Nun durfte sie sich keinen Fehler erlauben. Mit geübten Fingern
klemmte sie die Strümpfe an die Halter ihrer Korsage und zog
darüber eine schlichte schwarze Bluse und einen kurzen Rock.
Das war seriös genug. Sie war schließlich keine zwanzig mehr und
auch
kein
Groupie.
Dafür
aber
wild
entschlossen,
herauszubekommen, ob Jayden Edward auf Männer stand und
was dran war an den Gerüchten, er würde nur mit seinem Bruder
ins Bett gehen.
Jayden Edward war der Frontmann der bekannten Band The
Scars. Er war 22 Jahre alt, hatte eine fantastische Stimme und war
berüchtigt für seine exzentrischen Outfits. Darüber hinaus war er
so androgyn, dass die Presse von Anfang an behauptet hatte, er
sei schwul. Jayden selbst hatte sich nie dazu geäußert. Nie
drangen irgendwelche Bettgeschichten an die Öffentlichkeit und
mittlerweile behaupteten sogar einige, Jayden habe gar keine
Sexualität, sei wahrscheinlich sogar noch Jungfrau.

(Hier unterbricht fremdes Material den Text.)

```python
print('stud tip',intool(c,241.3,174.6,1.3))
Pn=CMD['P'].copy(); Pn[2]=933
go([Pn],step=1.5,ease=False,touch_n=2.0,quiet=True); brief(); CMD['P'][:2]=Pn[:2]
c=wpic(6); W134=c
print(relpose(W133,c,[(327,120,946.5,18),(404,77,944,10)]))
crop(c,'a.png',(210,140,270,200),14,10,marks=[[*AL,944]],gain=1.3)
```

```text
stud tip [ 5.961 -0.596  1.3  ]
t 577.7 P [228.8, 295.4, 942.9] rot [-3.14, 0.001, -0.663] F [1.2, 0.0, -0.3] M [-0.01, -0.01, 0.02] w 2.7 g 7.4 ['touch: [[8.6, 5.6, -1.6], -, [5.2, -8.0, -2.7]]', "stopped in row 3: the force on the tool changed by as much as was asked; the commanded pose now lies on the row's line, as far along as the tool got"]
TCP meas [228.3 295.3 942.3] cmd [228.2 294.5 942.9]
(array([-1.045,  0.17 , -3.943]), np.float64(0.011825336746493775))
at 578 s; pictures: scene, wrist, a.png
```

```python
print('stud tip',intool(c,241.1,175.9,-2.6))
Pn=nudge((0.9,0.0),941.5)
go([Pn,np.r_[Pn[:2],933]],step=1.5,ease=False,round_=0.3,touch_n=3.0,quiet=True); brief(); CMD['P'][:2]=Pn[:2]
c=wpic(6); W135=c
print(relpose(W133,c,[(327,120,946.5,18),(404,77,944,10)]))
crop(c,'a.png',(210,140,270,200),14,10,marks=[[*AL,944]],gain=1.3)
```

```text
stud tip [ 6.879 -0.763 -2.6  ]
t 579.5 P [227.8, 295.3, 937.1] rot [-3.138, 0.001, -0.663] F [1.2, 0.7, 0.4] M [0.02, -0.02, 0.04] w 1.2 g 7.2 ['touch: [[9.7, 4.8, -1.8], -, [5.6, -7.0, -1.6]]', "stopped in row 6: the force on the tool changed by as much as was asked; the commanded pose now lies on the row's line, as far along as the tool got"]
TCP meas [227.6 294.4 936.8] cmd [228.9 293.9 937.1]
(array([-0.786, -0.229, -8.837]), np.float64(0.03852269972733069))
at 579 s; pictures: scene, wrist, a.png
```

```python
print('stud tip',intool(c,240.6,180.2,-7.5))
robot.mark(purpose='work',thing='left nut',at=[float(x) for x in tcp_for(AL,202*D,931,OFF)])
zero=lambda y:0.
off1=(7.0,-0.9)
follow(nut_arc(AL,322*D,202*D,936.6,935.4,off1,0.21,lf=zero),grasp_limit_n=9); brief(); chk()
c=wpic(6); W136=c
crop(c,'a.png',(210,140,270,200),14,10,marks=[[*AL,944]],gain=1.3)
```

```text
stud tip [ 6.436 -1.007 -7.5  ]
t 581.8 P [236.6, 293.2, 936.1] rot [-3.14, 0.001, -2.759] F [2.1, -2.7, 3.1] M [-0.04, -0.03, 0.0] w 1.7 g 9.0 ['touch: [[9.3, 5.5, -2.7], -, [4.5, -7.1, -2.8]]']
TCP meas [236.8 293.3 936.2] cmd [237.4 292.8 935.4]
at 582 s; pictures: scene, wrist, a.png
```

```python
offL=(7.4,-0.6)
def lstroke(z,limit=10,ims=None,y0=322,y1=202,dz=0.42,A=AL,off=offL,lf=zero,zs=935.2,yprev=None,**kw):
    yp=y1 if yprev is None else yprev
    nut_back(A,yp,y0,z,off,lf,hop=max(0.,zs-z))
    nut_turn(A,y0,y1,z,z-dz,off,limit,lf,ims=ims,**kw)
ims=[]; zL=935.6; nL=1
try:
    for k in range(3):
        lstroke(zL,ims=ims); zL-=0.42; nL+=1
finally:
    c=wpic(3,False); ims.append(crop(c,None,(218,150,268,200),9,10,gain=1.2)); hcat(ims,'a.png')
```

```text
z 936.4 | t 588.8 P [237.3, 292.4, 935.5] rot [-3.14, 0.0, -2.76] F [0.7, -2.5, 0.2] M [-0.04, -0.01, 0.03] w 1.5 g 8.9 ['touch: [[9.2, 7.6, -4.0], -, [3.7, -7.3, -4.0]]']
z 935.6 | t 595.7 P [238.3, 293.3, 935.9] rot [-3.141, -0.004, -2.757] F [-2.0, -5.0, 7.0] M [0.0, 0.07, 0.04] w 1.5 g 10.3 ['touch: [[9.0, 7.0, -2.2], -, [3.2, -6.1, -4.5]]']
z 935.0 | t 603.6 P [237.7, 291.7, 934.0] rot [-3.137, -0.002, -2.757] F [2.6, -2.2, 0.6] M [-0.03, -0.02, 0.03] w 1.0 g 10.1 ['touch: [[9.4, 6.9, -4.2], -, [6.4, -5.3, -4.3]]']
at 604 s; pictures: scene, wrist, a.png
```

Sein Bruder Lion, Drummer von The Scars, war häufiger in den
Schlagzeilen. Mal verwüstete er Hotelzimmer, dann wurde er mit
Drogen erwischt oder lud Groupies zu Sexorgien ein. Er war ein
Draufgänger in jeder Hinsicht, und es war ihm offensichtlich egal,
was andere von ihm dachten. Dabei war er seinem kleinen Bruder
optisch so ähnlich, dass man sie fast für Zwillinge hätte halten
können.
Corinne hatte sich bestens informiert. Wenn sie das Geheimnis
lüften konnte, was Jayden umgab, dann würde sie den
Durchbruch schaffen. Das stand fest.
Sie schlüpfte in ihre schwarzen High Heels mit den Endlos-
Absätzen. Da sie fast ausschließlich solche Schuhe trug, konnte
sie darauf genauso gut laufen wie ein Supermodel.
Sie warf einen letzten prüfenden Blick in den Spiegel. Ihr Make-
up war perfekt, einen Tick dunkler, als sie es sonst trug, der
Lippenstift so dunkelrot, dass er fast schwarz wirkte. Die
kastanienbraunen Haare mit dem leichten Rotstich trug sie offen,
weil sie dadurch jünger wirkte.
Zielsicher steuerte sie ihren kleinen schwarzen Mazda in die letzte
freie Parklücke vor dem Hotel. Natürlich wohnten die Edward-
Brüder im teuersten Hotel der Stadt. Corinne wusste, dass sie
ohne ihren Presseausweis und die Einladung keine Chance gehabt
hätte, bis zu den beiden vorzudringen.
Langsam und mit eleganten Schritten ging sie durch die luxuriöse
Lobby und meldete sich an. Nur wenige Minuten später wurde sie
von zwei bulligen Leibwächtern abgeholt und nach oben geleitet.
Nun wurde ihr doch ein bisschen mulmig zumute. Was, wenn sie
nicht die richtigen Fragen stellte? Sie hatte nur diese einzige
Chance! Ein langweiliges Interview, eine 08/15 Reportage –
daran war ihr Chef nicht interessiert. Sie musste mehr bringen.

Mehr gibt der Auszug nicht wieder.